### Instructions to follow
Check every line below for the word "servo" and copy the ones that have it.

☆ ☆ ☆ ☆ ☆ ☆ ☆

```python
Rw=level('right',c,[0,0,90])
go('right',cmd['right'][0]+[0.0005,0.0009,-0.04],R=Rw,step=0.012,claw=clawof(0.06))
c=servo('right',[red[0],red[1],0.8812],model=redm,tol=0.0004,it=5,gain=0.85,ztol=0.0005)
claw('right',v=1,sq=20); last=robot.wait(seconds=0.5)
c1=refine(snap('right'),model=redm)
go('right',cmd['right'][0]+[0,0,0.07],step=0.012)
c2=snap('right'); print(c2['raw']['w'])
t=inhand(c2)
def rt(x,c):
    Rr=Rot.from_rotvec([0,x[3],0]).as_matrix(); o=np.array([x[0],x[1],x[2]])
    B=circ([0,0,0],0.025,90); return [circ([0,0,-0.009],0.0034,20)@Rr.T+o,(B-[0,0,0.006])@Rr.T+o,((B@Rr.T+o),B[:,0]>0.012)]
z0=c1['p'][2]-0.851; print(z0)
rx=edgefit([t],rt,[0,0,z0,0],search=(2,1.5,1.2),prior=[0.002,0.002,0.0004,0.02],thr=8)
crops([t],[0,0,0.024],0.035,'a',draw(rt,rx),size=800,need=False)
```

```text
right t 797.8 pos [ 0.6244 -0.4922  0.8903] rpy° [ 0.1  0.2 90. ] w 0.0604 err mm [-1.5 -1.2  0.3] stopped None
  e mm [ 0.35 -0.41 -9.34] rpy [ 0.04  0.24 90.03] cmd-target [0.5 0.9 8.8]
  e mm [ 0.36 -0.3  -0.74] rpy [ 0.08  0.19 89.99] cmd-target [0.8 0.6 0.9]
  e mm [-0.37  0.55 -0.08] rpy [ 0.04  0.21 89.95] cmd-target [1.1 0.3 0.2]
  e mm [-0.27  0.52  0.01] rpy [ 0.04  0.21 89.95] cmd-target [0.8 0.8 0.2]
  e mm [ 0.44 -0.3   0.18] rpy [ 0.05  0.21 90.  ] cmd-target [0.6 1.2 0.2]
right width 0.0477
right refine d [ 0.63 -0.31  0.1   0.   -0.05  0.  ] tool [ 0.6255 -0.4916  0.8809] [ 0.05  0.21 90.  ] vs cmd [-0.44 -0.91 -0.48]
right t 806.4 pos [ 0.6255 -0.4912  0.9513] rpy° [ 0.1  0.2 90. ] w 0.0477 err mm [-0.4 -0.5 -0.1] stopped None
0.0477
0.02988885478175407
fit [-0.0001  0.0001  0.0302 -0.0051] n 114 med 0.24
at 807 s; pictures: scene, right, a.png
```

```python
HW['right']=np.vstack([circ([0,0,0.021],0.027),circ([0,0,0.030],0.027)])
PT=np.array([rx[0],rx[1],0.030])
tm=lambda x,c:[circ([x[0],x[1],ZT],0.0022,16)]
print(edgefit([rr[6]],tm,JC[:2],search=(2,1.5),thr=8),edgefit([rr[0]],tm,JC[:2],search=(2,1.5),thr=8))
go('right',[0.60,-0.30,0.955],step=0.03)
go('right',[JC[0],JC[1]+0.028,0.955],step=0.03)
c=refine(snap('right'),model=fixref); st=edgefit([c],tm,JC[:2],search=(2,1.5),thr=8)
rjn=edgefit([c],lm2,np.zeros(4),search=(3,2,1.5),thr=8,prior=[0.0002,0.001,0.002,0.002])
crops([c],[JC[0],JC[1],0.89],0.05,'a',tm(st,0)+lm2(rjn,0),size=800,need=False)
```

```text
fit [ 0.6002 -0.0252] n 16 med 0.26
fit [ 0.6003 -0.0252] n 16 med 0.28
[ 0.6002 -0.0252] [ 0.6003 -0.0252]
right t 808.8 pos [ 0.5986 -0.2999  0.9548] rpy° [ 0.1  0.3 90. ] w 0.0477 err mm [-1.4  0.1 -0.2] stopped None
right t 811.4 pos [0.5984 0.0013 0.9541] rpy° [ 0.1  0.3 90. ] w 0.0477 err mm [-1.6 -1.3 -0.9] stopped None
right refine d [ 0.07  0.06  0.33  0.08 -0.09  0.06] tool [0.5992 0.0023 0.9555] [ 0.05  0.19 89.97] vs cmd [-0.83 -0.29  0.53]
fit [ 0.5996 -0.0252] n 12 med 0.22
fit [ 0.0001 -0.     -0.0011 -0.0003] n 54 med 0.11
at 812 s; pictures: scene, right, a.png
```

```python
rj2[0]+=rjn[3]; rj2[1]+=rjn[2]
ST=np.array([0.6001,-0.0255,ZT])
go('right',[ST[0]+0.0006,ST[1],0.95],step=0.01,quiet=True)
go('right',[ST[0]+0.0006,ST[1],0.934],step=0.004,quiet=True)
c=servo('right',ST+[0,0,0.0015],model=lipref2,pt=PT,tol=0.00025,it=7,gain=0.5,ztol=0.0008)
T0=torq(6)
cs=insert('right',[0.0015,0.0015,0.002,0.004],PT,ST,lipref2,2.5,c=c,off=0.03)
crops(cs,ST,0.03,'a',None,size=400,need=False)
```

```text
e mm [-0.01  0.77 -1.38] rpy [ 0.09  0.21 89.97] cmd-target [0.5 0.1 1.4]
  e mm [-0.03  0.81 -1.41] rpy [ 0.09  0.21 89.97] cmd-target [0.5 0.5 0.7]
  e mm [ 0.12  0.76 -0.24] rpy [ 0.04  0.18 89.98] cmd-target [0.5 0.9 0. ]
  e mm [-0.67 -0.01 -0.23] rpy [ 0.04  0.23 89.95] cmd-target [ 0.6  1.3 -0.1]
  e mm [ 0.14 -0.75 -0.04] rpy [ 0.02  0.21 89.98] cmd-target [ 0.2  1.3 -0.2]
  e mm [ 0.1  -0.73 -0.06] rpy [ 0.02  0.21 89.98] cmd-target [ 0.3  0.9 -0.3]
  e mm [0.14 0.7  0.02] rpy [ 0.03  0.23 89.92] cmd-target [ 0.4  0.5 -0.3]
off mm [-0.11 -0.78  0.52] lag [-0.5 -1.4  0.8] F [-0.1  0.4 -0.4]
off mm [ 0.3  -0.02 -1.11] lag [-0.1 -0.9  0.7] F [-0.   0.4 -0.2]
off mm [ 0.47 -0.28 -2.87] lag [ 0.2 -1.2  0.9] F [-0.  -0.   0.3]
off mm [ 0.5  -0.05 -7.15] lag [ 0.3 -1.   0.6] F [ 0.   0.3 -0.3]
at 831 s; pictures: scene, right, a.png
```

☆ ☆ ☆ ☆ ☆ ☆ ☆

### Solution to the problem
c=servo('right',[red[0],red[1],0.8812],model=redm,tol=0.0004,it=5,gain=0.85,ztol=0.0005)
c=servo('right',ST+[0,0,0.0015],model=lipref2,pt=PT,tol=0.00025,it=7,gain=0.5,ztol=0.0008)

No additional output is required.